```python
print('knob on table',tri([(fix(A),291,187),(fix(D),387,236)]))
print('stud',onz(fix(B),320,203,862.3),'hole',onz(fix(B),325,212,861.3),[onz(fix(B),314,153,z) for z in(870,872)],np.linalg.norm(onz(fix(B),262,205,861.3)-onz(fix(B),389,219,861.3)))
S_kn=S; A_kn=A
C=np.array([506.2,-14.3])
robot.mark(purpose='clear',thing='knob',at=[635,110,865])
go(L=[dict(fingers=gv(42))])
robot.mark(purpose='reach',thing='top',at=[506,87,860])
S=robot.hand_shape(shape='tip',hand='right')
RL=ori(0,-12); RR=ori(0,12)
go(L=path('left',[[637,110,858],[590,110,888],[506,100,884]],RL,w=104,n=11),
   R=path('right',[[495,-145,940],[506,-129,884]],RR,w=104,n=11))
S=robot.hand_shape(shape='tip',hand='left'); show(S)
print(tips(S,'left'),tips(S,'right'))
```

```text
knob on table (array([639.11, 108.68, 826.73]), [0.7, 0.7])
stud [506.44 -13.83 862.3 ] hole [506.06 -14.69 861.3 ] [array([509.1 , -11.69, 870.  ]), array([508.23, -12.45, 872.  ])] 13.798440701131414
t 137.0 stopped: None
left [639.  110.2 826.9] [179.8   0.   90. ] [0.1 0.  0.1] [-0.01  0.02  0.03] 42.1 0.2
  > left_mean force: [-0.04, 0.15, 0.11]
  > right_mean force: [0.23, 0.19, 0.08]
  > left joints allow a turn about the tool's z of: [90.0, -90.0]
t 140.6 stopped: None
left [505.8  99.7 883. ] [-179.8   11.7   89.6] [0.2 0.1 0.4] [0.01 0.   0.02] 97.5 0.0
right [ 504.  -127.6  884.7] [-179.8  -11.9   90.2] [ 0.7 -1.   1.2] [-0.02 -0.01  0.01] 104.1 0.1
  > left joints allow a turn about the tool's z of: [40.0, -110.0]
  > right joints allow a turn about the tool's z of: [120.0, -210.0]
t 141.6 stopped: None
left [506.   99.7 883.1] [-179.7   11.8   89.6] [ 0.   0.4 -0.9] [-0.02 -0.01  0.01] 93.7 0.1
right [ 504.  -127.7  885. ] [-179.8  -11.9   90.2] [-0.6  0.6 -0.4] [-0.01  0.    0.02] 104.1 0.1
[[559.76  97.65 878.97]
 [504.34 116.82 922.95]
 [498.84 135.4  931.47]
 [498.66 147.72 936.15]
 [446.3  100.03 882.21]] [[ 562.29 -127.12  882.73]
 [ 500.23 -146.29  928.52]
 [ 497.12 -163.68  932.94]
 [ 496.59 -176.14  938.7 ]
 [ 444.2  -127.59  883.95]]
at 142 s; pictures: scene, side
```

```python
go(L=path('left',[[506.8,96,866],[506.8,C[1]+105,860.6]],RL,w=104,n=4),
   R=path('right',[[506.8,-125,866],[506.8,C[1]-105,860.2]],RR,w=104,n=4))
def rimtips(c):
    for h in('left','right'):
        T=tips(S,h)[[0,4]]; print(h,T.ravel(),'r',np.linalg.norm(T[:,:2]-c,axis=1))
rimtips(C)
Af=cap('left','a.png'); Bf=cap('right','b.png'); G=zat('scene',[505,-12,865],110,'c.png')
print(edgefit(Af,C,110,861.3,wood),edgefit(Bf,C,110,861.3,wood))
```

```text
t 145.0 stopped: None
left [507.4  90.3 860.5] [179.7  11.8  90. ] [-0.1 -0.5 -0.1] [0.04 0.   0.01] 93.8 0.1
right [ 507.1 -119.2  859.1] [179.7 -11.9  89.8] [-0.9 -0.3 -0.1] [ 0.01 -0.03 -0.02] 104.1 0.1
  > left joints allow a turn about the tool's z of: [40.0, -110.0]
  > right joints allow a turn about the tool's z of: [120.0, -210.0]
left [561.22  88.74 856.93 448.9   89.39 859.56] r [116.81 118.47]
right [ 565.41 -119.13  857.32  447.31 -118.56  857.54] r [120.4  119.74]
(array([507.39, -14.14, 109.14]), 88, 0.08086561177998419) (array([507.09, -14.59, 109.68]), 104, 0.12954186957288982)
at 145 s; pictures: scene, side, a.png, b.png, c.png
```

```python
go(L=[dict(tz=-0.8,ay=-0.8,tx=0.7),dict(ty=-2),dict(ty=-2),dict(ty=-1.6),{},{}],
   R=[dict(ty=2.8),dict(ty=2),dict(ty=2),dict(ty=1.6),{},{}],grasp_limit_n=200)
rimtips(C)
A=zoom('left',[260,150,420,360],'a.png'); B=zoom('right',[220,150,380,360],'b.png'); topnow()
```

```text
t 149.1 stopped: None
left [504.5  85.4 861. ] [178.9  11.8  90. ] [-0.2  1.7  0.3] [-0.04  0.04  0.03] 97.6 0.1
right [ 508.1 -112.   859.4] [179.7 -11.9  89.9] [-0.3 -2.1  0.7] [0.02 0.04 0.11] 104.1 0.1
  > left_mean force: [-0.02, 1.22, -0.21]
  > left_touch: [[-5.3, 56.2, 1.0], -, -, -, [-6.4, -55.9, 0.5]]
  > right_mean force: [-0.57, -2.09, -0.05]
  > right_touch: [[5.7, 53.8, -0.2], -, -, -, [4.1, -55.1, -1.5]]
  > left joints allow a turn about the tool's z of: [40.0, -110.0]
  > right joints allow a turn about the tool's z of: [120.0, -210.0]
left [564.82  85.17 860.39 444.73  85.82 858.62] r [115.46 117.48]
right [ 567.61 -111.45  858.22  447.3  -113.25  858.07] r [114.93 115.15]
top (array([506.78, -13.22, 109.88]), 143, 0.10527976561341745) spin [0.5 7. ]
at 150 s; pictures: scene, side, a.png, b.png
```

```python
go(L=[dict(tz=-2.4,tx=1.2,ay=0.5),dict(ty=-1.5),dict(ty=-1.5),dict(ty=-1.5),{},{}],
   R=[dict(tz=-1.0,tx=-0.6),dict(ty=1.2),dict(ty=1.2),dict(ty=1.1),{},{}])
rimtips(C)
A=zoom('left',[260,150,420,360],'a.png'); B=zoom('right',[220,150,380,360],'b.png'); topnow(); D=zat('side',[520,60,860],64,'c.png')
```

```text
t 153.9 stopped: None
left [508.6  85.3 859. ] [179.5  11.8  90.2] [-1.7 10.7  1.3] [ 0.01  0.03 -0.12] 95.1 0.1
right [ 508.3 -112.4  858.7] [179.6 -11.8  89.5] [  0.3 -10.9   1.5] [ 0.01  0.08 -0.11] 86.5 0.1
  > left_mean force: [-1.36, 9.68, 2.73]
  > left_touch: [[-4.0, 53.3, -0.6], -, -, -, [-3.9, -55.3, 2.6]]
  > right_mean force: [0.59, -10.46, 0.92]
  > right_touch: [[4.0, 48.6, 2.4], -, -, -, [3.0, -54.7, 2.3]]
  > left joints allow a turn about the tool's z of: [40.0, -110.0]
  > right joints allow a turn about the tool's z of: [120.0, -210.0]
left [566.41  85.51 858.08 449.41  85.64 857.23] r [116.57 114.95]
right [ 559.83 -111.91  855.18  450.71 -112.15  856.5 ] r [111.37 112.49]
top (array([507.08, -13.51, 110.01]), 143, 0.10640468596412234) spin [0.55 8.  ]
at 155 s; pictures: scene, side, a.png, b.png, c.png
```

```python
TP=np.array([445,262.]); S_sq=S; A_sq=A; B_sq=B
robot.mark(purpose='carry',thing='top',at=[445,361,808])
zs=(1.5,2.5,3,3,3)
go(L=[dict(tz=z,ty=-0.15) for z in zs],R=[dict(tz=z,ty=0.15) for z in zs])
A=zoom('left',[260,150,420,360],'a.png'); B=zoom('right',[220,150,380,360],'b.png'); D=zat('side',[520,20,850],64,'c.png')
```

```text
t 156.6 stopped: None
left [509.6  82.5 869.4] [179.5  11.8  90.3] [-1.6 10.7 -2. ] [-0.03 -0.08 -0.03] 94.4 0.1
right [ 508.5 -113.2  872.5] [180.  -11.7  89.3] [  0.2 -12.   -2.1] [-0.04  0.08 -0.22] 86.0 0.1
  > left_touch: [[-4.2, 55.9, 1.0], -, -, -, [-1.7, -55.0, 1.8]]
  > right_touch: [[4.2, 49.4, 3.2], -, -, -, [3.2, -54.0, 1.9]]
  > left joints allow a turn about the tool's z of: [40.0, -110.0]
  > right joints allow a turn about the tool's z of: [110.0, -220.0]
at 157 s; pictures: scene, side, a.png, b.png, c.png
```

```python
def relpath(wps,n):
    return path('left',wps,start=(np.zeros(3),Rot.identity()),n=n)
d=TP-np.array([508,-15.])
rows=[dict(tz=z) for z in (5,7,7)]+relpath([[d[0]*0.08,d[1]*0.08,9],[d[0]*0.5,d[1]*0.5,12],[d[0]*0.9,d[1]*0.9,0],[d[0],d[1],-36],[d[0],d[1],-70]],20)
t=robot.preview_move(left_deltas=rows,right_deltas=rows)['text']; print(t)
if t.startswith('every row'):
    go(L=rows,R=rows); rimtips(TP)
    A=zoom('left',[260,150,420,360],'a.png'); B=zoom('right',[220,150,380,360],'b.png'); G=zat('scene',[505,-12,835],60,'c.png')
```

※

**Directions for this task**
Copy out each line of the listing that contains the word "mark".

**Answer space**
robot.mark(purpose='clear',thing='knob',at=[635,110,865])
robot.mark(purpose='reach',thing='top',at=[506,87,860])
robot.mark(purpose='carry',thing='top',at=[445,361,808])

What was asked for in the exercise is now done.